Due to the danger of CTXs to human health, a wide variety of CTX detection methods have been developed to date, including animal mortality tests, biological methods (cell-based assays (CBA), receptor-binding assays (RBA), and immunoassays), and chemical methods (high-performance liquid chromatography (HPLC) coupled to tandem mass spectrometry (LC-MS/MS)).[14] Many of these methods are not specific to CTXs, inadequate for quantification, or allow quantification of CTXs only with results expressed in “equivalent of a CTX standard”. Animal mortality tests, except the mouse bioassay (MBA), are not used in laboratories any more due to their lack of specificity and ethical concerns. Cell-based assays are based on the toxic activity of fish tissue extracts on cultured cells, and receptor-binding assays are dependent on competitive binding between CTXs and a labeled brevetoxin compound for available receptor sites in a membrane preparation; therefore, CBA and RBA, and also MBA, reflect only the combined potency of related toxins in the extract mixture. CTX detection and quantification with immunoassays, such as Enzyme-Linked ImmunoSorbent Assays (ELISA), capillary electrophoresis (CE)-based immunoassays, and electrochemical immunosensors (ECS), are based on the application of a high-affinity antibody that is selective and specific for a CTX or a small number of CTXs. Immunoassays, therefore, provide specific information about the presence of selected CTXs in fish tissue. Biological CTX detection methods developed so far do not provide any information on the toxin profile. This latter requires the separation and separate identification of CTXs, and chemical methods, namely HPLC coupled to low or high resolution mass spectrometry, can fulfill this role. The main advantage of LC-MS/MS is that it is very specific and adequately sensitive to detect CTXs at clinically relevant toxin levels, and superior to any other techniques as the toxin confirmatory method. Currently, the most advanced methods for monitoring CTXs are based on the combination of biological and chemical methods into two steps by screening fish extract toxicity with sensitive functional assays first, followed by confirmation of the presence of CTXs via LC-MS/MS (Figure 2). 

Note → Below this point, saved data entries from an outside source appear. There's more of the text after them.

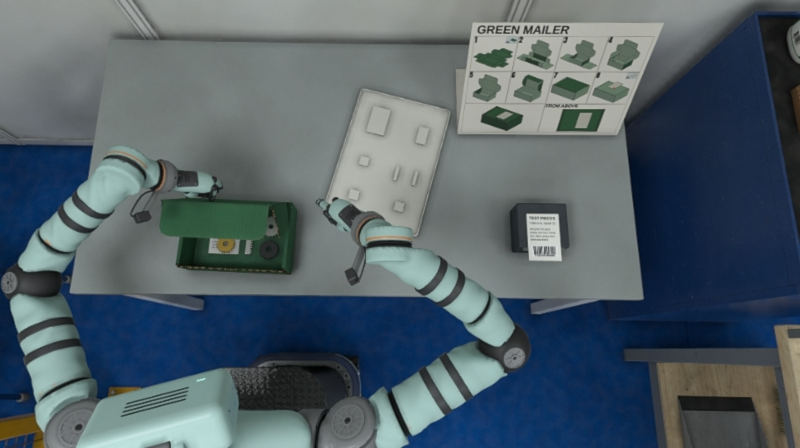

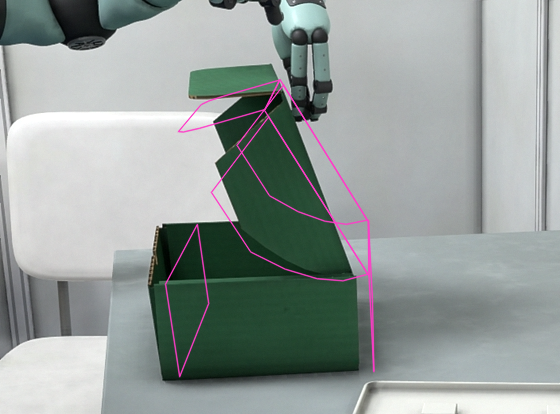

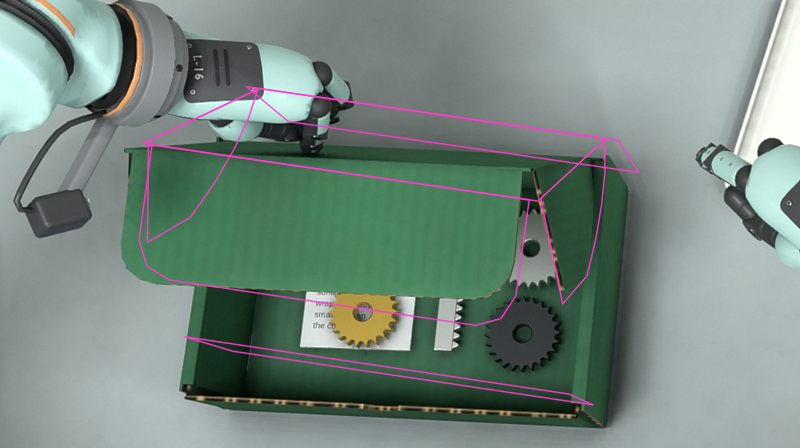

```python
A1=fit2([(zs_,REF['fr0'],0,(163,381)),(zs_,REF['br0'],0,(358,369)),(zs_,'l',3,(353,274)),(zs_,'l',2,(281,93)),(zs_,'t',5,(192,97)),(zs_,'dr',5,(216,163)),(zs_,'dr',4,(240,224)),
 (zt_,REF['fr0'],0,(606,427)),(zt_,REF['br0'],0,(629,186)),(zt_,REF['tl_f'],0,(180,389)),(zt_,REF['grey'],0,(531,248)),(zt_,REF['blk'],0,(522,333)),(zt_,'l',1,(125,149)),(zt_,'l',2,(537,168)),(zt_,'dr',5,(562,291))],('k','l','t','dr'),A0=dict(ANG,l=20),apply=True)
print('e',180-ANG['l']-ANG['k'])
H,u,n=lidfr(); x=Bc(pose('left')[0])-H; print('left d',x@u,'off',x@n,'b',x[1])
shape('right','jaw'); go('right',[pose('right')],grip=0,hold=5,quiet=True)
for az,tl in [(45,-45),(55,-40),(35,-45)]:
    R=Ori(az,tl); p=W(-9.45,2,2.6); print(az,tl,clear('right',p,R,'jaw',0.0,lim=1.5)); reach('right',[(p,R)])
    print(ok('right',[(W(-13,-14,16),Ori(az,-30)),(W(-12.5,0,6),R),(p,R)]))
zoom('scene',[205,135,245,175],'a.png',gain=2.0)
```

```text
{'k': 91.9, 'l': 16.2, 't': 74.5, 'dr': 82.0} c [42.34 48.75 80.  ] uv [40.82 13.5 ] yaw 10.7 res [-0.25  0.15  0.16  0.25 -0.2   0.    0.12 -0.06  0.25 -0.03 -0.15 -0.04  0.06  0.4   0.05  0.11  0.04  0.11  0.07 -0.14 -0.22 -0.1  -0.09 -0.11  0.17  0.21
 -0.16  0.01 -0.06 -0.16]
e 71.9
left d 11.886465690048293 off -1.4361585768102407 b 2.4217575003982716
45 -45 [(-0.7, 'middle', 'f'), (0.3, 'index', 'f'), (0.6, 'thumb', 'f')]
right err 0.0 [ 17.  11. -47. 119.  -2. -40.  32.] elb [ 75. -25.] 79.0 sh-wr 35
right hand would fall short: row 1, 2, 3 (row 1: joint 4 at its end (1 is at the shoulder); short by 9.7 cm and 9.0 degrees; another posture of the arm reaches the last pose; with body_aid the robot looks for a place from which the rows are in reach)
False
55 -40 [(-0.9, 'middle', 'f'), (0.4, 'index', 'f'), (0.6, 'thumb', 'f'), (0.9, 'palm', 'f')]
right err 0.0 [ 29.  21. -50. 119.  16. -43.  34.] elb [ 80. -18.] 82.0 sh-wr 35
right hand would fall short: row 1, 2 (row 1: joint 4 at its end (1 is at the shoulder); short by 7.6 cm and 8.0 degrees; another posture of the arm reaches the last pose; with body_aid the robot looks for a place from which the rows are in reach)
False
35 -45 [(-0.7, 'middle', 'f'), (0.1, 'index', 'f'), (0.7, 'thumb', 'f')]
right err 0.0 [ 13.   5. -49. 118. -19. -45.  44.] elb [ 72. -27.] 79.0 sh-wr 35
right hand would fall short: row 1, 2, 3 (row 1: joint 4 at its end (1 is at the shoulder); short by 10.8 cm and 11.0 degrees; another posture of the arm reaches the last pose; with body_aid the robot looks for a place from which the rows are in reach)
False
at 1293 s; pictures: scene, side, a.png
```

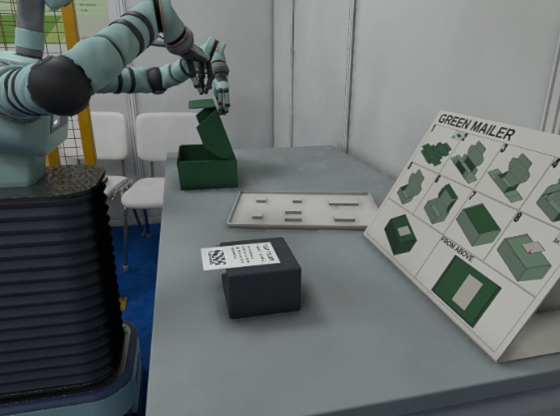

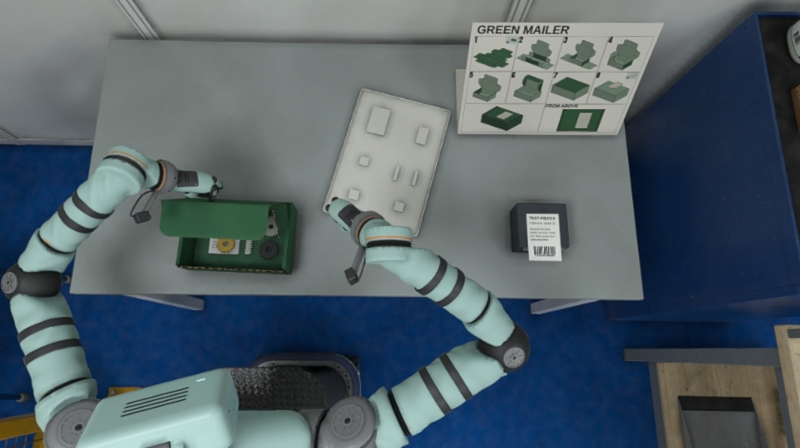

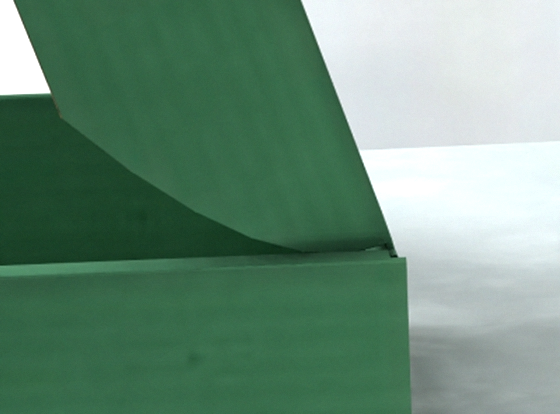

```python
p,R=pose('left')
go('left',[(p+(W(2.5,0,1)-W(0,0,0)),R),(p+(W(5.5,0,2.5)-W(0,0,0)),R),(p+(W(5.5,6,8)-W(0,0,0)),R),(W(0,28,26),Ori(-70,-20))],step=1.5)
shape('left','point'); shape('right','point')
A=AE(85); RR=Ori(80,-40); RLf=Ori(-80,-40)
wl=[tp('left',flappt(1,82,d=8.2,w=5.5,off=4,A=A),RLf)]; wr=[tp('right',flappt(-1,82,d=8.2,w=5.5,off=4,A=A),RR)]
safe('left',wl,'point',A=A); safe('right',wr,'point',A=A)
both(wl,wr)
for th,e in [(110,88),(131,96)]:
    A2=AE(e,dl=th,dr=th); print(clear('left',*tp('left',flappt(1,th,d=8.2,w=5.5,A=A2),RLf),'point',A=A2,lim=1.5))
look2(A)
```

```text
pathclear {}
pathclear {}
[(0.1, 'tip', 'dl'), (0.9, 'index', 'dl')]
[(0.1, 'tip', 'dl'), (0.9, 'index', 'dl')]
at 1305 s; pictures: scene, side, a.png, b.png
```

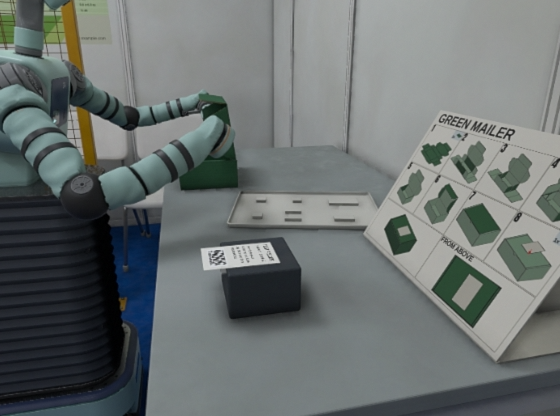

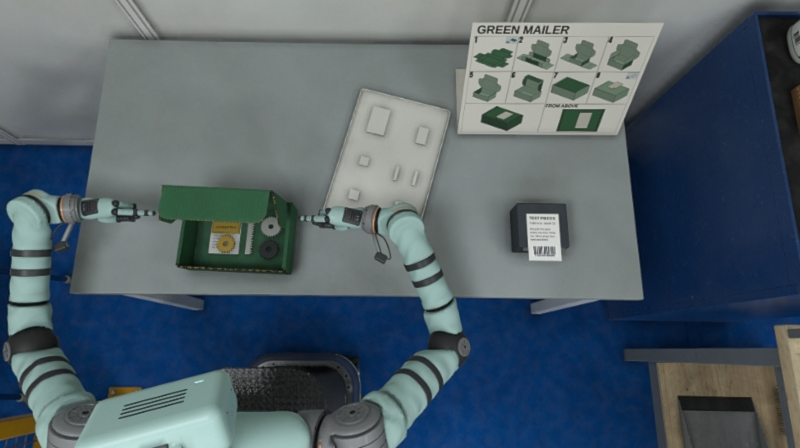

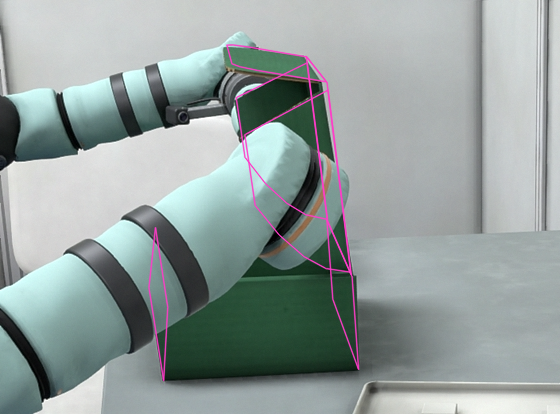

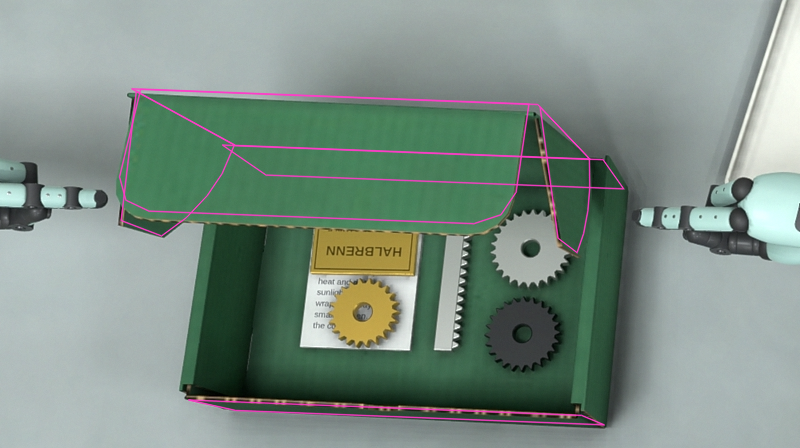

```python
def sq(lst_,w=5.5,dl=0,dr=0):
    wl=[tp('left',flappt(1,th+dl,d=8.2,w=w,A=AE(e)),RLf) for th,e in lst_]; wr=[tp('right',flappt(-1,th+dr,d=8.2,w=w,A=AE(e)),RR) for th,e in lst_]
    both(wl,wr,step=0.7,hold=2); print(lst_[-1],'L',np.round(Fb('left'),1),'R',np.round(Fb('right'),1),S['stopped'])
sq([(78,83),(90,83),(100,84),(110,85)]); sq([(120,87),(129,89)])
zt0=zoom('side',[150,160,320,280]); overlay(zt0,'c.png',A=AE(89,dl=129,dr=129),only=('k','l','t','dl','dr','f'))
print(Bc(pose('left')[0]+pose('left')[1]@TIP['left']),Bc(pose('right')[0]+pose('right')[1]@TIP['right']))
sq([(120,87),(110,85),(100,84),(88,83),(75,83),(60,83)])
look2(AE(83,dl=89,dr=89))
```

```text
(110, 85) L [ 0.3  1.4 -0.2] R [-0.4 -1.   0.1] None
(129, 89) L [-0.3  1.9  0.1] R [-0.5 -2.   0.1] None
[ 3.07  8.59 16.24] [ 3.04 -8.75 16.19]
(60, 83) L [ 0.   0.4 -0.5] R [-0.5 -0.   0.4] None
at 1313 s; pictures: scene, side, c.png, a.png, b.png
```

Figure 2. Extraction and Identification of Ciguatoxins.

4. Conclusion 

CFP is a serious issue for communities in tropical regions that rely on fish for survival, and CFP has now become a global problem due to international travel, the worldwide seafood trade, and continuing expansion of the geographic areas of fish contaminated with CTXs. Several methods have been developed to date to evaluate the presence and amount of CTXs in fish tissue before consumption. In vivo whole-animal detection methods are now replaced by in vitro assays that have higher sensitivity, including cell-based assays, receptor-binding assays, immunoassays, and liquid chromatography tandem mass spectrometry. Present methods for CTX analysis are able to detect and quantify CTXs at clinically relevant levels, however, they are labor-intensive, expensive, time-consuming, and require laboratory facilities with well-trained operators. Further, these methods have not been properly validated to date, and standard CTX reference materials are not widely available, delaying widespread application of these methods. Currently, there is great demand for a portable and reliable CTX screening tool for private customers, and future developments are expected to move to this direction.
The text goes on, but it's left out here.